六郎はまたどこかに行って電気工事をしている。ソーラーパネルが最大限の発電をできるのも六郎のおかげだ。武器の整備や日用品の制作、修理は孝弘がやってくれるし、和良は何やら新兵器を作っているようだ。自分には何ができるだろうか。建物の修繕はほぼ済ませたし、バリケードの損傷も少ない。建築科の出番はほとんどなくなってしまった。その上、戦うこともできない。

 

「まさかまさかの穀潰しに成り下がったかなぁ……」

 

「あら、穀潰しなんていないわよ?」

 

悠人がその声に反応して振り向くより早く、悠人の後頭部を柔らかい何かがガッチリ固定した。それが何かを察した悠人は顔を茹でダコのように赤くしつつ、硬直してしまっていた。

 

「り、りーさん……?」

 

「ユートくんがいないと困るんだから……誰が壊れた校舎を直すのよ? それに、設計図を見つけたのもユートくんの手柄じゃない。」

 

「いやまあそうだけど最近はさ……ちょっと太って……」

 

「そう言ってたかだか2kgじゃない。太ったのうちに入らないわよ。」

 

「1kg増えて悲観してた人がよく言う……」

 

悠人はそんな不用意な一言によって悠里のヘッドロックを食らう羽目になってしまった。後頭部あたりに天国があるが、首が地獄である。悠人は悶絶しつつも悠里の腕を叩いてギブアップの意を伝えた。

 

「全く……デリカシーは無いのかしら?」

 

「事実じゃねえかよ……」

 

悠人は苦笑いを浮かべながらも悠里と向き合う。すると、悠里がなにやら覚悟を決めたような表情を浮かべていた。悠人はそれを訝しげに思った。

 

「どうした?」

 

「ユートくんって、好きな人とかいるの?」

 

悠人は思わず噴いてしまった。いきなり何を言い出すんだこいつはとばかりに目を見開いて悠里を見た。悠里は何やら顔を赤らめているし、悠人は嘘だろうと自分に言い聞かせていた。

 

「好きな人って、お前こんな状況下で……」

 

何故か、悠人の脳裏には悠里の顔が浮かんだ。楽しそうに笑って自分を呼ぶ悠里が思い浮かぶのだ。

 

悠人は観念したのか、坊主頭をガリガリと搔きむしる。気付いてないように振舞っていただけなのだ。
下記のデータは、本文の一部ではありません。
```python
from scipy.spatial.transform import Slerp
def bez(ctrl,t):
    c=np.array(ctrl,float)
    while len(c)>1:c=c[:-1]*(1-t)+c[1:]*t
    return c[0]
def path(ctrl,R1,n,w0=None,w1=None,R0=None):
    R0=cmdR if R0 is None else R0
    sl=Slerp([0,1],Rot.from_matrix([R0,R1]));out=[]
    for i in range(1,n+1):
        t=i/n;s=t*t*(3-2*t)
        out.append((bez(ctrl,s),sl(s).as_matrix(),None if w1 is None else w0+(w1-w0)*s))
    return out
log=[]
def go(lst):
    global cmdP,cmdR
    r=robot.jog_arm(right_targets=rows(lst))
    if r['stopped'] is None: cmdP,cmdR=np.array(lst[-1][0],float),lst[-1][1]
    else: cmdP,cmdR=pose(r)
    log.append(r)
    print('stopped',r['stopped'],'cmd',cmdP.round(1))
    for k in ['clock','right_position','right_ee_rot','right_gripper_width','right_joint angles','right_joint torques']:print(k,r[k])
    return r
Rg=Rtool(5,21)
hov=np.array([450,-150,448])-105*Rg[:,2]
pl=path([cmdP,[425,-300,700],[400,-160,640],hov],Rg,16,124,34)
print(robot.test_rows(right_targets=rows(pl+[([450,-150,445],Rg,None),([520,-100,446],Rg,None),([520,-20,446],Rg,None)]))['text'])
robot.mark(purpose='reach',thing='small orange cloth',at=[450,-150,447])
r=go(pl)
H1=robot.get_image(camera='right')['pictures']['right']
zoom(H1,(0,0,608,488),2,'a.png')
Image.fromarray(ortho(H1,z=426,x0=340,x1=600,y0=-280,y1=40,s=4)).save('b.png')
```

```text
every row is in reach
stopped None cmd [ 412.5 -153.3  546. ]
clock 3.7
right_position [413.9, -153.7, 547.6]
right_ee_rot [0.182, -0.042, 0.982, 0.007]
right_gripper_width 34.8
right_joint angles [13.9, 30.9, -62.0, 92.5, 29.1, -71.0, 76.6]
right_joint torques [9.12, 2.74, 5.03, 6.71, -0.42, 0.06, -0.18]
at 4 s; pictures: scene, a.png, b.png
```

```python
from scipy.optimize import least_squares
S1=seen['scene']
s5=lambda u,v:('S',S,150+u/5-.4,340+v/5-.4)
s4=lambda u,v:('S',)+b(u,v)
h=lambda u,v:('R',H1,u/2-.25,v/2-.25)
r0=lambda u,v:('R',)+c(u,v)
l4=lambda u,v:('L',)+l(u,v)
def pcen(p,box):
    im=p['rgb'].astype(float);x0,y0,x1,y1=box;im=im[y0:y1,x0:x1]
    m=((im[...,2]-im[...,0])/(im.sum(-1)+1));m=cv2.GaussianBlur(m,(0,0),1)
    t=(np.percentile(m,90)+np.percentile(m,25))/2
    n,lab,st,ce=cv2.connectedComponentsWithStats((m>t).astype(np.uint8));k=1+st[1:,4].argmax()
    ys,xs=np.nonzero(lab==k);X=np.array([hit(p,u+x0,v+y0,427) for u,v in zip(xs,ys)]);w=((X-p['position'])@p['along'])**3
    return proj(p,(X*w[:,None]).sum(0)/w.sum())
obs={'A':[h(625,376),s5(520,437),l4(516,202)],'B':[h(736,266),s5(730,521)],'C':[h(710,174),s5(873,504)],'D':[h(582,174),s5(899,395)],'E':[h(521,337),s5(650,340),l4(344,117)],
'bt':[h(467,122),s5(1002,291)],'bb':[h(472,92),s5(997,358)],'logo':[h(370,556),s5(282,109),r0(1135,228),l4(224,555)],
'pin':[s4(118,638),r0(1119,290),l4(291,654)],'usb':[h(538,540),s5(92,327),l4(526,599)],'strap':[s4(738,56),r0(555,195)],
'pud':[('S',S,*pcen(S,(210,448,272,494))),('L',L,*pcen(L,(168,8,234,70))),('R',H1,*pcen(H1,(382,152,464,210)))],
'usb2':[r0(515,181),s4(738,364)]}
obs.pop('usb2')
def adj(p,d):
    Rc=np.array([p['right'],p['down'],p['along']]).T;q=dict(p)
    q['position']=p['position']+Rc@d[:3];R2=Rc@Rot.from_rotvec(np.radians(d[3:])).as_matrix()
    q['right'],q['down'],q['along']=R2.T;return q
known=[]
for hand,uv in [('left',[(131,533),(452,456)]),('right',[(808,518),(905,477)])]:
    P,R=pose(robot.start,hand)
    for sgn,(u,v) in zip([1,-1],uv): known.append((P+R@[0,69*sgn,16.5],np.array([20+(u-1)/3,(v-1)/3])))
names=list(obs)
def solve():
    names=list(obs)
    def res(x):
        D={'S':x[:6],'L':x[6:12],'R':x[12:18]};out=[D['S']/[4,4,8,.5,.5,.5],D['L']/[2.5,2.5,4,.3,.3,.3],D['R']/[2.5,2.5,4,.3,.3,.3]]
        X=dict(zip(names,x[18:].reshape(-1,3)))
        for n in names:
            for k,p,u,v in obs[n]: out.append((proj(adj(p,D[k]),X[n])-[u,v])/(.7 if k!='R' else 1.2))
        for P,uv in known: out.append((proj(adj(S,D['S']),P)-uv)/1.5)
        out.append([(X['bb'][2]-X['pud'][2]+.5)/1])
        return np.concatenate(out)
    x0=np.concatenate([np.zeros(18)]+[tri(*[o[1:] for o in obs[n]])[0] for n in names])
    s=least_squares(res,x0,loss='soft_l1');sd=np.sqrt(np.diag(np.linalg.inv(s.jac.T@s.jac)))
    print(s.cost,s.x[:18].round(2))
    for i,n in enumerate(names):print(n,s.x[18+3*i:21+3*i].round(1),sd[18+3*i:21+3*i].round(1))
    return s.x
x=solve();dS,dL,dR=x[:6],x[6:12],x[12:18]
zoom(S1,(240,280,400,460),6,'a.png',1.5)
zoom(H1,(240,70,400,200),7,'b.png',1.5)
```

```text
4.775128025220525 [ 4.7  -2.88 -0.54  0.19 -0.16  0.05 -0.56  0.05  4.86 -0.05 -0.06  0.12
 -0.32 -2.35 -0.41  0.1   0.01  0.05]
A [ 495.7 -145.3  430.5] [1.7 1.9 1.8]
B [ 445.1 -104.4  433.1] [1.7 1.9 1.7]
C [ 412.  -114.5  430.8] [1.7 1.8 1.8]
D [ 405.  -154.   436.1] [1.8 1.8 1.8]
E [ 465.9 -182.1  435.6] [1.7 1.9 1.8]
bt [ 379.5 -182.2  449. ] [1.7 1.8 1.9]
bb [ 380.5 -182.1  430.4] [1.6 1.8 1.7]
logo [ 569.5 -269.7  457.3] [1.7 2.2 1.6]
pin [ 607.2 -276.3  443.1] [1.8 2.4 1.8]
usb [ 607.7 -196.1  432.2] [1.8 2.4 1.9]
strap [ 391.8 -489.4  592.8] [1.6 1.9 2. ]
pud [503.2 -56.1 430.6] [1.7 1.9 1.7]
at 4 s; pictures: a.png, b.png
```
もうそんなフリも出来ないだろう。

 

「……ああいるよ。りーさんだよ。」

 

「へ……?」

 

悠里は驚いたように硬直し、すぐにポロポロと泣き始めた。もちろん、悠人は動揺した。

 

「えええ!? ちょ、どうしたんだよ!?」

 

「ごめんなさい……嬉しかったから……」

 

悠里は涙を拭いながら笑う。悠人はもうこうなりゃヤケだとばかりに悠里を抱き寄せた。行動力は取り柄なのだ。思い立ったら即断実行でその場を乗り切る。

 

「驚かすなよ……いつもみたいに笑ってりゃいいじゃねえか。」

 

「ええ……私も好きよ、ユートくん。」

 

悠里が笑顔を見せる。この笑顔にはかなわないなと思いつつも、悠人も笑って見せた。すると、悠里はモジモジしながらも目を閉じ、唇を悠人へ突き出した。その意図を察した悠人はもちろん動揺する。女っ気の無い工業高校にいた弊害である。

 

目を泳がせてモタモタしていたら悠里は「ん!」と唸って催促してきた。逃げられないと観念した悠人は、思い立ったら即断実行でその場を乗り切るというポリシーに大人しく従う事にした。